Les nombreuses évaluations des politiques de baisse des cotisations sociales montrent que si elles ont eu une certaine efficacité lors de leur première mise en œuvre, elles n’ont ensuite quasiment pas permis de créer de nouveaux emplois (Carbonnier, Palier, 2022, chapitre 6). Elles n’ont pas non plus permis d’améliorer la compétitivité à l’export des entreprises françaises (Malgouyres, Mayer, 2018). Ces politiques sont donc inefficaces pour lutter contre le chômage, et bien loin de permettre une montée en qualité des productions françaises : elles ont tiré celles-ci vers le bas et réduit notre capacité à produire et exporter des biens et des services de qualité.
Les politiques de baisse des cotisations sociales ont en effet subventionné des secteurs d’activité incapable de construire une compétitivité hors coût, fondée sur la qualité des produits et services, et maintenu de nombreux emplois de piètre qualité. Comme le rappelle Clément Carbonnier dans notre ouvrage, les évaluations microéconomiques qui trouvent un impact des allègements sur l’emploi (Crespon, Desplatz, 2001) soulignent que les créations d’emplois liées aux allègements de cotisations sociales ont engendré une substitution de travailleurs peu qualifiés à la place de travailleurs qualifiés. Elles jouent donc à l’encontre de la capacité à soutenir des secteurs et des emplois de qualité.
Selon vous, quelle stratégie devrait être mise en place pour assurer l’efficacité et la pérennité de notre système de protection sociale ?
Nous proposons de mettre progressivement en place une stratégie de la qualité pour tous.

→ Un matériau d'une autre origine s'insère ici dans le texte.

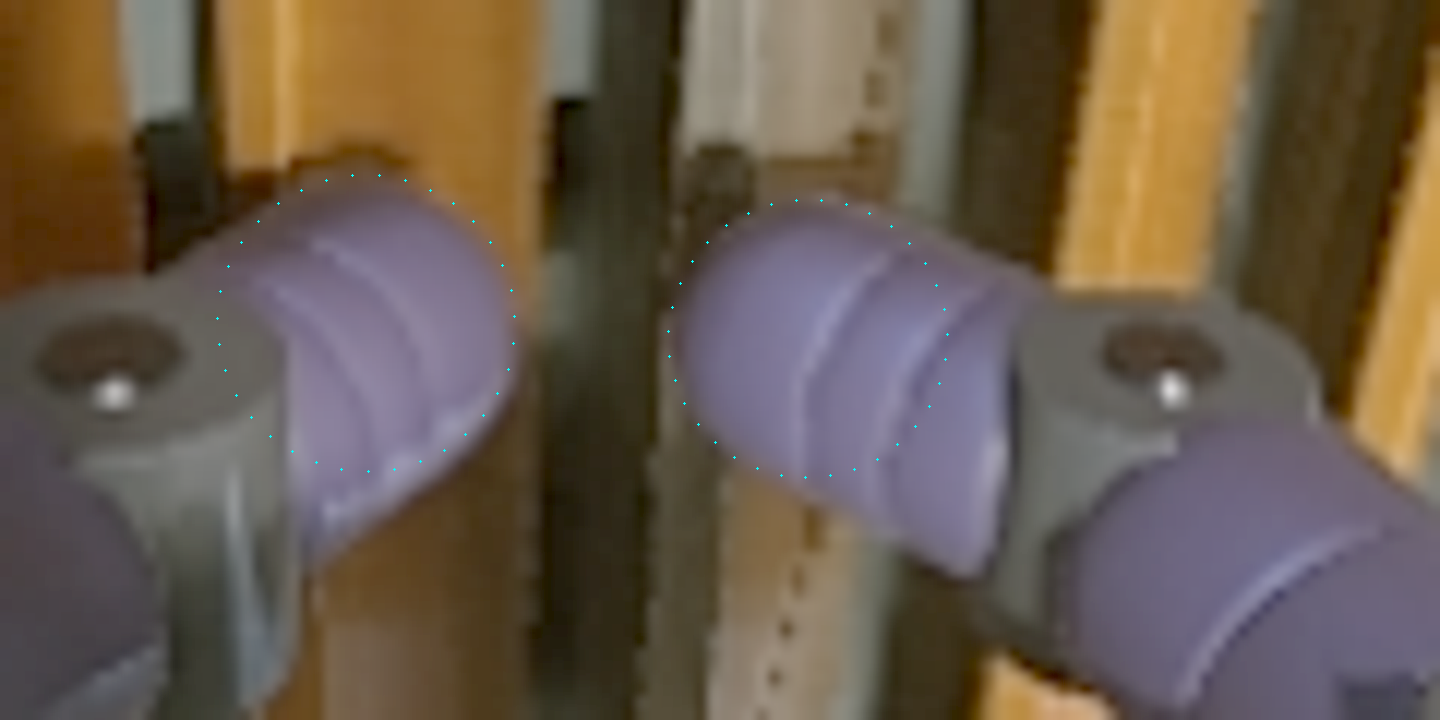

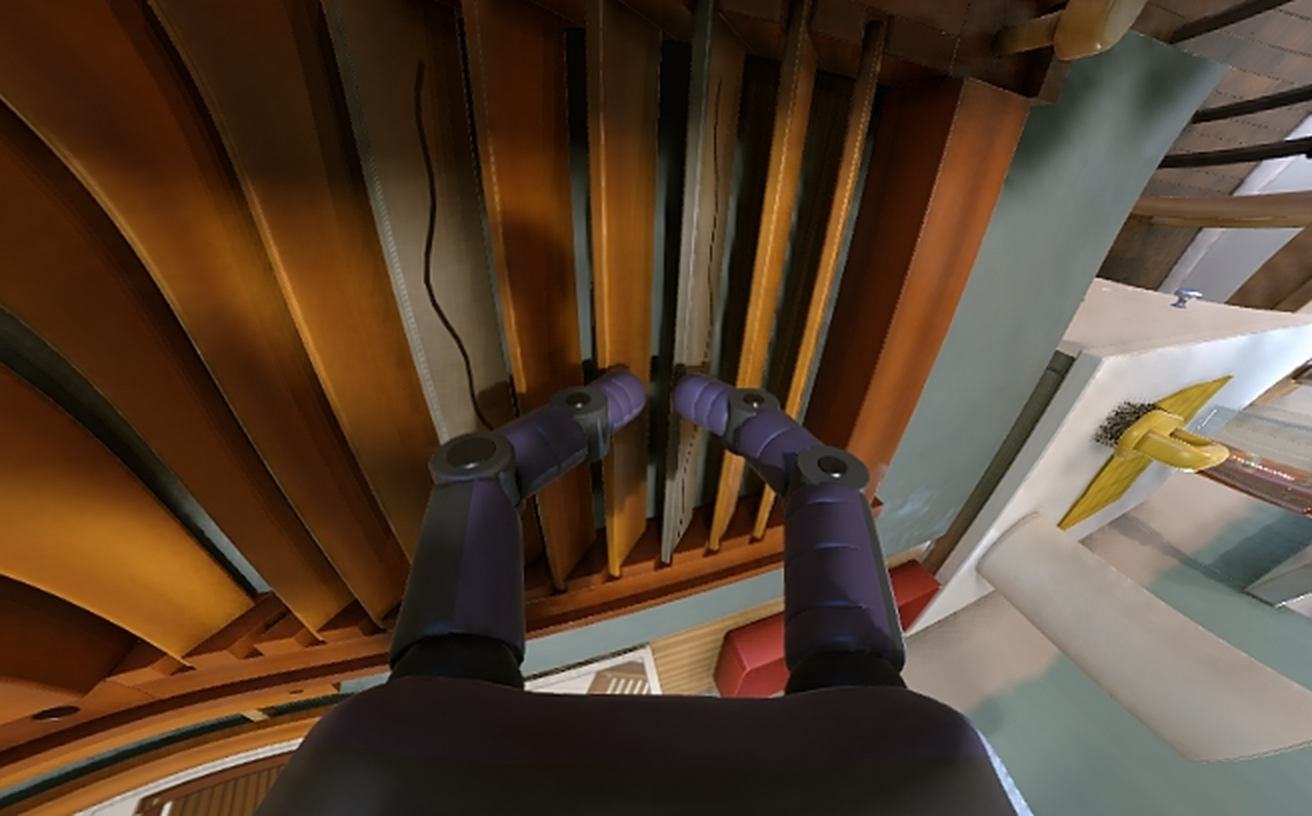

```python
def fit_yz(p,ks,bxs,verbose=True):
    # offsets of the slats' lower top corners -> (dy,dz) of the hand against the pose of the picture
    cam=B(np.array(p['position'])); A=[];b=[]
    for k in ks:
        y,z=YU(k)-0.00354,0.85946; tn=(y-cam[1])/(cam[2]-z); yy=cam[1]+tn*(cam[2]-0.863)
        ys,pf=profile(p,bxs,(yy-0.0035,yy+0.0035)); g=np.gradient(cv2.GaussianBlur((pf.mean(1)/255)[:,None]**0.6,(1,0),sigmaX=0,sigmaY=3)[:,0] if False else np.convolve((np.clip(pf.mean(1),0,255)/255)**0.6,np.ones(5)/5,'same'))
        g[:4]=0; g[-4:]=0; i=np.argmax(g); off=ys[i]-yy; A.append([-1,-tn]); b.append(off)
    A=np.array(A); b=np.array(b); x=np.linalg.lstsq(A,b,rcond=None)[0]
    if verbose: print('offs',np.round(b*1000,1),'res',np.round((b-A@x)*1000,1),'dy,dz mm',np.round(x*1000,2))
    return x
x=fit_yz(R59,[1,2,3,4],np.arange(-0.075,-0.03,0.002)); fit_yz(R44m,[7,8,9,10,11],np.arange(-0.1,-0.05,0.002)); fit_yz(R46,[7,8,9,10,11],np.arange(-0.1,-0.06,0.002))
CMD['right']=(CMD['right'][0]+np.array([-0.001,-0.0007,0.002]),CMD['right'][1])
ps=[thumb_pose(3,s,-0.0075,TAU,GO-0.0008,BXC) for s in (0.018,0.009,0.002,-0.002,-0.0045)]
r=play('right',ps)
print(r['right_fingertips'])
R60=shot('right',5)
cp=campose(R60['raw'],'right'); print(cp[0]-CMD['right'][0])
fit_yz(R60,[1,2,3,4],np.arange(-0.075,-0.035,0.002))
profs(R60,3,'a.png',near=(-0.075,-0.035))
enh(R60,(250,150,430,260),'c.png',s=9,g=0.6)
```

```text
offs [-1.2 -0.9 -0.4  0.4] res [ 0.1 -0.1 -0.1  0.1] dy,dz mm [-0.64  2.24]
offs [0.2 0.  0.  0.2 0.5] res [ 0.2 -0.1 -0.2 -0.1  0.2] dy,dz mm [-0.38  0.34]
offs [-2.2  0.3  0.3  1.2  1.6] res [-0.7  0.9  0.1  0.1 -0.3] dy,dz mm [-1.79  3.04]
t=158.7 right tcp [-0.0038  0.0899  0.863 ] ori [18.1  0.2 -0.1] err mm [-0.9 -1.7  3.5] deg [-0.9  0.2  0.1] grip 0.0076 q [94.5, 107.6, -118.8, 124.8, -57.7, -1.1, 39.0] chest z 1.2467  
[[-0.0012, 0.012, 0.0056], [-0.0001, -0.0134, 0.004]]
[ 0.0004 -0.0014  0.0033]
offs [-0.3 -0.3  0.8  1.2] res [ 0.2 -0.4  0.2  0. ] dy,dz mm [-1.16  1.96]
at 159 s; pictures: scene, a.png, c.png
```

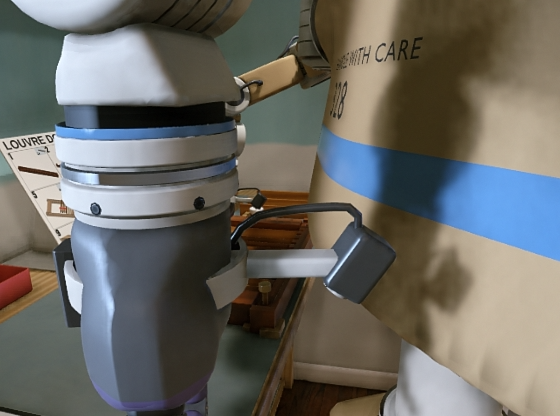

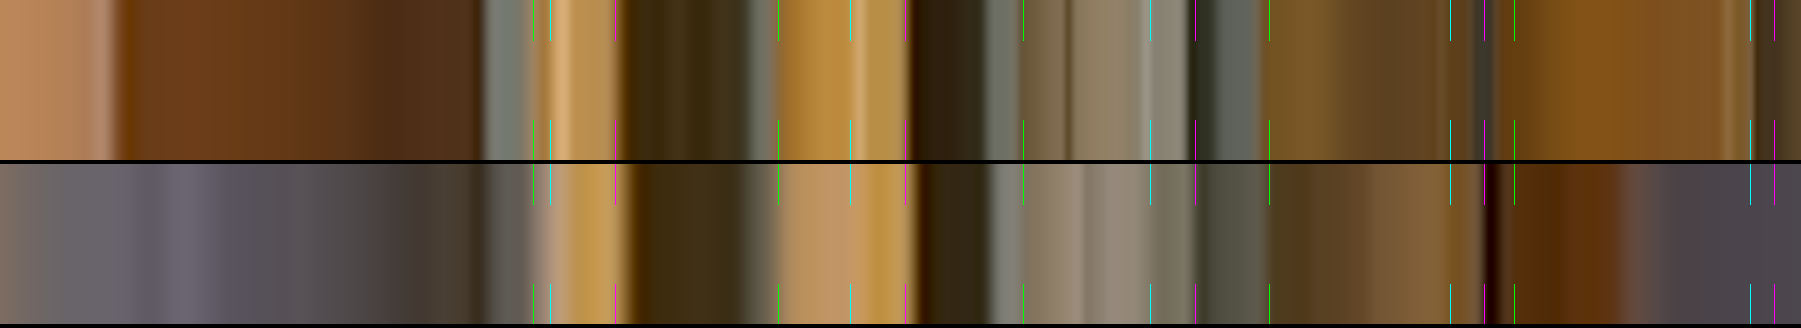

Cette stratégie propose d’organiser une montée collective en qualité de l’économie et de la société française, qui ne soit pas tirée par quelques champions nationaux, mais qui soit portée par les services indispensables à tous (soins aux autres, éducation, santé…) : les services d’investissement social qui seraient garantis à tous. Sur ce socle commun, inclusif, il est possible de construire une nouvelle économie de la qualité, qui ait pour objectif non pas une croissance quantitative, destructrice de l’environnement, mais le bien-être qualitatif de toutes et tous.
Permettre à tous d’accéder aux qualifications et lutter contre la reproduction des inégalités suppose l’accès de tous aux crèches, l’école de la réussite pour tous, un soutien inconditionnel aux jeunes, une politique de conciliation qui ne retire pas les femmes du marché du travail, une politique de formation pour tous, y compris les adultes et notamment les moins formés. Cela nécessite aussi de s’attaquer aux causes des inégalités en France, y compris le culte du « libre choix », le familialisme de nos politiques sociales, l’élitisme scolaire ou bien encore la contributivité de notre protection sociale. Cela nécessite aussi de changer d’instruments de politiques publiques, c’est-à-dire de ne plus tout faire reposer sur les incitations ou exemptions fiscales, et de développer des services universels. Il faut enfin remettre en cause les soi-disant inégalités de productivité des différentes activités de service pour valoriser l’utilité collective des services aux autres.
Propos recueillis par Ariane Lacaze.